Die Eintragung der Bevollmächtigung durch die NÖGKK in die zentrale Partnerverwaltung erfolgt derart, dass zuerst die vollständige Vollmacht in einem Untermenü der zentralen Partnerverwaltung gespeichert wird. Die Eintragung des Vollmachtsumfanges erfolgt durch ein Dropdown-Menü. Die im Systeme eingegebenen Daten werden direkt vom zuständigen Mitarbeiter gespeichert und es erfolgt keine Freigabe und keine Qualitätssicherung. Ein internes Kontrollsystem hinsichtlich der Erfassung von Bevollmächtigungen ist nicht eingerichtet. Es erfolgt auch keine Kontrolle der eingegebenen Daten bevor die Originalunterlagen vernichtet werden. Im gegenständlichen Fall wurde seitens der NÖGKK eine Bevollmächtigung des Beschwerdeführers nach § 35 Abs. 3 ASVG in die zentrale Partnerverwaltung eingegeben, obwohl eine solche Bevollmächtigung in der der Eintragung zugrundeliegenden Vollmacht nicht enthalten war.

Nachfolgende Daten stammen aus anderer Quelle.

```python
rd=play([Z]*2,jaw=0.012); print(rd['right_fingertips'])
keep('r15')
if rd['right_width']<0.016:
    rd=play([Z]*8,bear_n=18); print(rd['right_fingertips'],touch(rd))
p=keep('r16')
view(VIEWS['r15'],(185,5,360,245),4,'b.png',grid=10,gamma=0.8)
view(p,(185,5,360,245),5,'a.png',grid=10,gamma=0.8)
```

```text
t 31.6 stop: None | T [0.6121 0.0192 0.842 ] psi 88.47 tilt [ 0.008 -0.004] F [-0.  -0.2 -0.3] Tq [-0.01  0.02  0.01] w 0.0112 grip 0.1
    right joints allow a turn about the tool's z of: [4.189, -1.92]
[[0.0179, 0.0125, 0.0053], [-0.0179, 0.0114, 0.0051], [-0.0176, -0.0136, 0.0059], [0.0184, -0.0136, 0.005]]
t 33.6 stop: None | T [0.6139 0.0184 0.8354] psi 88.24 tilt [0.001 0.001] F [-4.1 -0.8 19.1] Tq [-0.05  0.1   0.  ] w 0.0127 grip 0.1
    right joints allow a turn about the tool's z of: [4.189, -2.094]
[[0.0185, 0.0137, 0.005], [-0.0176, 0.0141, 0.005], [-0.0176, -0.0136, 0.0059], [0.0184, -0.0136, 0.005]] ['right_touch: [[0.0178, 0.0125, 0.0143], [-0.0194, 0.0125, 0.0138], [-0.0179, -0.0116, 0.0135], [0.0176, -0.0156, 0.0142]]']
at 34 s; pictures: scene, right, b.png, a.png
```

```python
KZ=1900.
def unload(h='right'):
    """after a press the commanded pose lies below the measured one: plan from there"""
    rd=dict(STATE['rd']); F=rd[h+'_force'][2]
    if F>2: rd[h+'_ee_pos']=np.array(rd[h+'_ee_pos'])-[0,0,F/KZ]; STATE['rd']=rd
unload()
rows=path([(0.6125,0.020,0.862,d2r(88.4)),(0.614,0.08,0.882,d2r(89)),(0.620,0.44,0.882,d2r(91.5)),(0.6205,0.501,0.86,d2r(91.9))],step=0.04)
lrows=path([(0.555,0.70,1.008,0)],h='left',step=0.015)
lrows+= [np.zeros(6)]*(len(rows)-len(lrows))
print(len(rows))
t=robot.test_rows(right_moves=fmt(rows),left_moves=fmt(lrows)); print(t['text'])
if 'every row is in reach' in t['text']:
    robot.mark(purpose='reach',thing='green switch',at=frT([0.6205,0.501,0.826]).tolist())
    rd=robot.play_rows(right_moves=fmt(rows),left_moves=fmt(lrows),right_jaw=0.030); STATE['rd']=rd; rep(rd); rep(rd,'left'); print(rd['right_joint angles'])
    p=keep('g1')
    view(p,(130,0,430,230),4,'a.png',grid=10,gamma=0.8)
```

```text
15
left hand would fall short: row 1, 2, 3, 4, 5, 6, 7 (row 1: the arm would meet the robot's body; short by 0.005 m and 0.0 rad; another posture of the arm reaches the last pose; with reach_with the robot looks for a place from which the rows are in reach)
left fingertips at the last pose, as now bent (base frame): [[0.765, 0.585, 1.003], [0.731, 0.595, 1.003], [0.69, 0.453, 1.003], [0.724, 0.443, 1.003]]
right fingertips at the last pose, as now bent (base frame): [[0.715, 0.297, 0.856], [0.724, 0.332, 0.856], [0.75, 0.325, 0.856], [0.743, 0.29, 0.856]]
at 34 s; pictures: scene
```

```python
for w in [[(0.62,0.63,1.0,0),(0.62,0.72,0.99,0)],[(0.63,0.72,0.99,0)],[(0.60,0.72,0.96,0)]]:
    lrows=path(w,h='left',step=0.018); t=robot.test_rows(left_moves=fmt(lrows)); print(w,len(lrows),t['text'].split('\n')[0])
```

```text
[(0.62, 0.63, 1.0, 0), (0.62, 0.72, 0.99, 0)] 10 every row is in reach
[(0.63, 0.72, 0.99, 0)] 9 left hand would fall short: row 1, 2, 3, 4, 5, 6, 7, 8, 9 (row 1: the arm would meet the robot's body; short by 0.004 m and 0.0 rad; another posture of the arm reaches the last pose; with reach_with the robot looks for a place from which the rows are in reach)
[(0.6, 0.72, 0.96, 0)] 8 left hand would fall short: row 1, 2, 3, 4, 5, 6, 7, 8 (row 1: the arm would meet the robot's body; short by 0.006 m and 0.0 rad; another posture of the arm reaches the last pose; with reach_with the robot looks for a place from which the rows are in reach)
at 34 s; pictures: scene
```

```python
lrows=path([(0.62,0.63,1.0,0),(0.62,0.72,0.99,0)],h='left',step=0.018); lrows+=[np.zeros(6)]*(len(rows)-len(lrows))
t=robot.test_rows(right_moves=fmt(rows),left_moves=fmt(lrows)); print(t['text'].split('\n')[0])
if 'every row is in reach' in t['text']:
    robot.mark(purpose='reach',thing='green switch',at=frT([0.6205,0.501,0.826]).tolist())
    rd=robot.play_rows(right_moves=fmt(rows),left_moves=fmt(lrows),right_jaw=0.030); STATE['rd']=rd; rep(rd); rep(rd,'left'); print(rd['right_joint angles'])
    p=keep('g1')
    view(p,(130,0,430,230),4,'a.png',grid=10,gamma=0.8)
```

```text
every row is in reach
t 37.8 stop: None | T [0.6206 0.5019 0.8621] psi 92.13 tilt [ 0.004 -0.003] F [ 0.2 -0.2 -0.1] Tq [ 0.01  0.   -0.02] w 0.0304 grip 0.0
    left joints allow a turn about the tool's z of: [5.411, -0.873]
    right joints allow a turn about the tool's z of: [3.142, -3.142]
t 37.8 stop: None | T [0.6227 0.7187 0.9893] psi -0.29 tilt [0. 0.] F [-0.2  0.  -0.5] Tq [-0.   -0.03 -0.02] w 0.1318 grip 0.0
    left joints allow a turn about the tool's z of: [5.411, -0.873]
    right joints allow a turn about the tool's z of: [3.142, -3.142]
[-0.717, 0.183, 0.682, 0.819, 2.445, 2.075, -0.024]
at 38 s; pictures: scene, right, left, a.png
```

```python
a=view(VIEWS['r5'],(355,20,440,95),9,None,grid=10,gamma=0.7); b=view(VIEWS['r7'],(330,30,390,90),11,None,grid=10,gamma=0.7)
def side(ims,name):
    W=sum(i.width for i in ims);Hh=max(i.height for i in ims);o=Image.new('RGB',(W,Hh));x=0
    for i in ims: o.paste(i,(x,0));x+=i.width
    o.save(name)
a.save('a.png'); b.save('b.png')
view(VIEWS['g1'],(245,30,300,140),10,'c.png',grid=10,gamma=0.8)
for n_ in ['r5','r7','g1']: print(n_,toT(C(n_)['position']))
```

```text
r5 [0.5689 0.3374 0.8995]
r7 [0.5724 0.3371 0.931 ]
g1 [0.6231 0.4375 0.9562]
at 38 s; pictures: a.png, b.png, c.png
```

Festzustellen ist weiters, dass dem Beschwerdeführer die in der zentralen Partnerverwaltung eingetragene Bevollmächtigung nach § 35 Abs. 3 ASVG nicht auffallen musste.
Außerdem wird festgestellt, dass die NÖGKK aufgrund eines E-Mails einer Mitarbeiterin des BF vom 30.01.2019 bei drei weiteren Mandanten die Speicherung in der ZPV geändert, ohne dass mit diesem E-Mail seitens des BF eine neue oder die ursprüngliche Vollmacht vorgelegt wurde. Die Zeichnungsvoraussetzungen des § 35 Abs. 3 ASVG waren in diesem E-Mail nicht erfüllt.
2. Beweiswürdigung:
Es ist unstrittig, dass die genannte Person im Zeitpunkt der Betretung (13.03.2018) durch die Organe der Abgabenbehörden des Bundes in 2100 Korneuburg, XXXX arbeitend für die XXXX GmbH angetroffen wurde und zu diesem Zeitpunkt nicht zur Sozialversicherung angemeldet war.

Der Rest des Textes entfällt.